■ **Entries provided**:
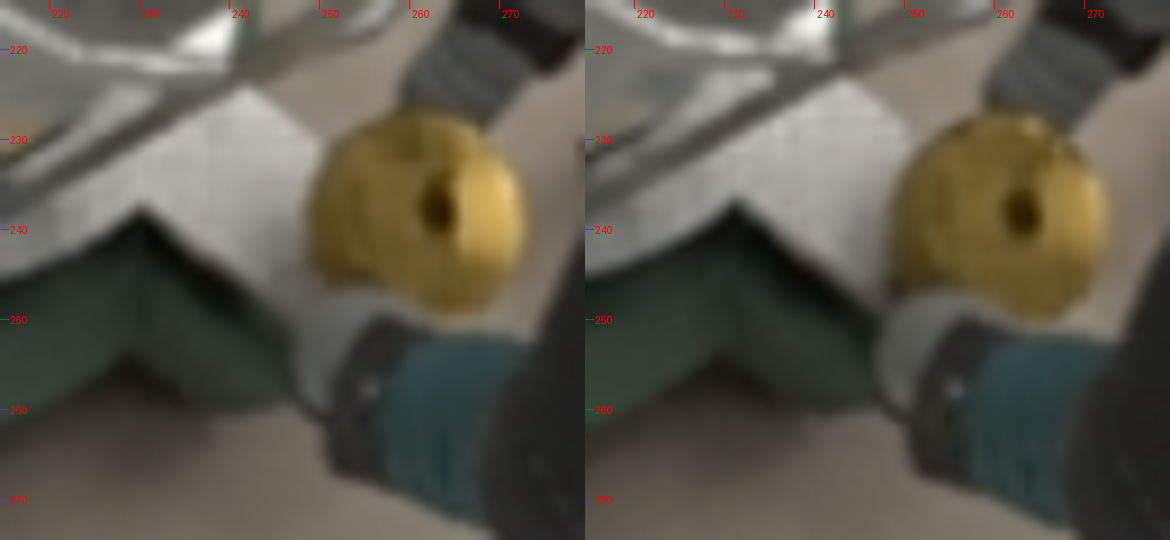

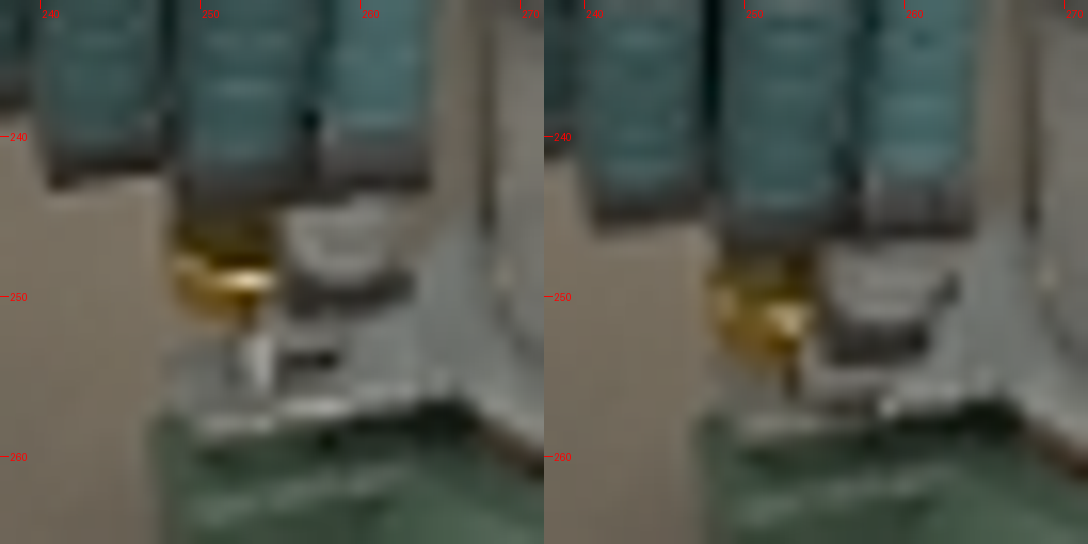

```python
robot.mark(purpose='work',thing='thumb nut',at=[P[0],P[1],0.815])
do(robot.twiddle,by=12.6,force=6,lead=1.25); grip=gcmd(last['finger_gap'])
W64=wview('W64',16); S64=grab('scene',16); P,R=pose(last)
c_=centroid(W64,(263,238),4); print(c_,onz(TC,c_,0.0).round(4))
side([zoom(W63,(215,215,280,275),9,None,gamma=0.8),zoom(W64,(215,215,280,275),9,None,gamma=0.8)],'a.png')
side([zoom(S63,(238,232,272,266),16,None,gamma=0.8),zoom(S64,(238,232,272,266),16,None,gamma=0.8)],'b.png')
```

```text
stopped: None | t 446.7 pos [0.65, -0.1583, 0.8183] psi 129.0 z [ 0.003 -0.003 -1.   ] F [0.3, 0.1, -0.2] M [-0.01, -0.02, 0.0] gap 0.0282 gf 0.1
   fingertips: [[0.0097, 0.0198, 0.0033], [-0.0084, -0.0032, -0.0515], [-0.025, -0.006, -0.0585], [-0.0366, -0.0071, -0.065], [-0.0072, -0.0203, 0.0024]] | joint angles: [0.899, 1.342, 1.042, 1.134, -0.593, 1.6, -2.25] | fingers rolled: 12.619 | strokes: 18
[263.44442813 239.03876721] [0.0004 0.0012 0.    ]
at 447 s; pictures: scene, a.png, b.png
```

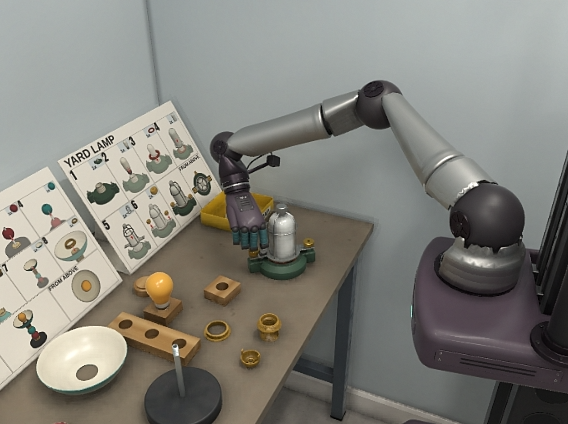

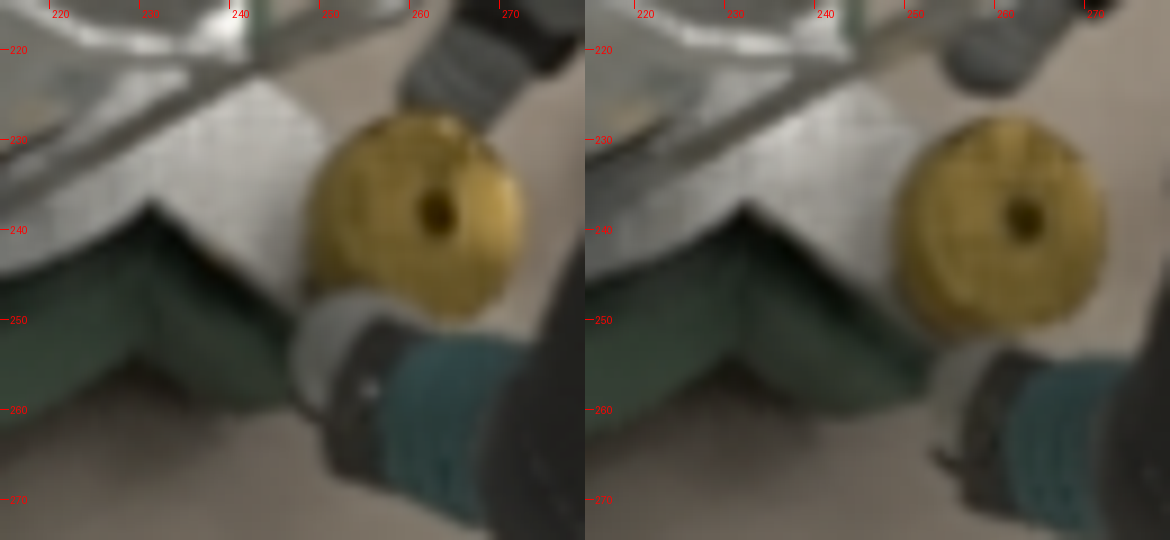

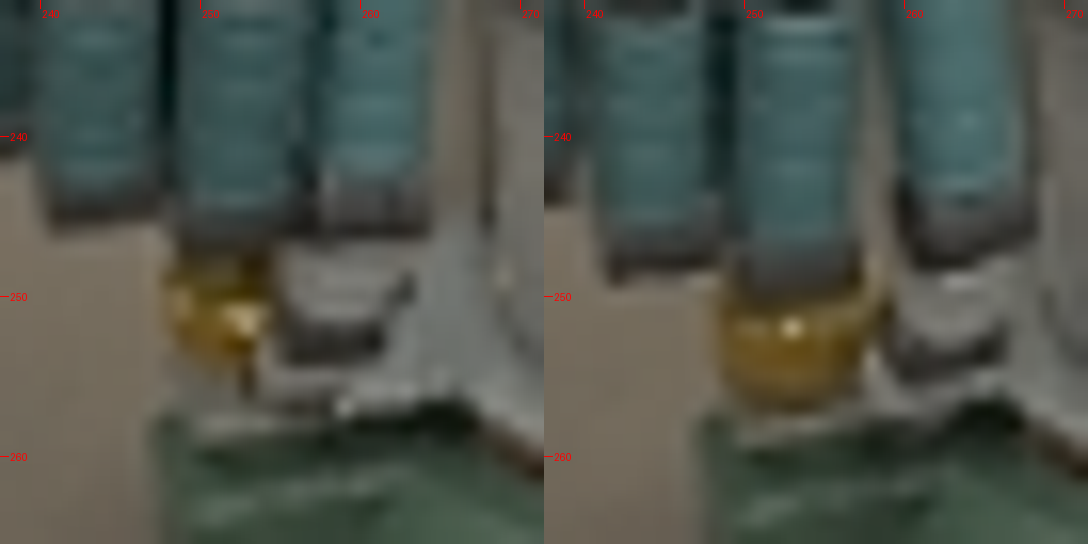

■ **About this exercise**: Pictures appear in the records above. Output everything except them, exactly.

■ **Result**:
```python
robot.mark(purpose='work',thing='thumb nut',at=[P[0],P[1],0.815])
do(robot.twiddle,by=12.6,force=6,lead=1.25); grip=gcmd(last['finger_gap'])
W64=wview('W64',16); S64=grab('scene',16); P,R=pose(last)
c_=centroid(W64,(263,238),4); print(c_,onz(TC,c_,0.0).round(4))
side([zoom(W63,(215,215,280,275),9,None,gamma=0.8),zoom(W64,(215,215,280,275),9,None,gamma=0.8)],'a.png')
side([zoom(S63,(238,232,272,266),16,None,gamma=0.8),zoom(S64,(238,232,272,266),16,None,gamma=0.8)],'b.png')
```

```text
stopped: None | t 446.7 pos [0.65, -0.1583, 0.8183] psi 129.0 z [ 0.003 -0.003 -1.   ] F [0.3, 0.1, -0.2] M [-0.01, -0.02, 0.0] gap 0.0282 gf 0.1
   fingertips: [[0.0097, 0.0198, 0.0033], [-0.0084, -0.0032, -0.0515], [-0.025, -0.006, -0.0585], [-0.0366, -0.0071, -0.065], [-0.0072, -0.0203, 0.0024]] | joint angles: [0.899, 1.342, 1.042, 1.134, -0.593, 1.6, -2.25] | fingers rolled: 12.619 | strokes: 18
[263.44442813 239.03876721] [0.0004 0.0012 0.    ]
at 447 s; pictures: scene, a.png, b.png
```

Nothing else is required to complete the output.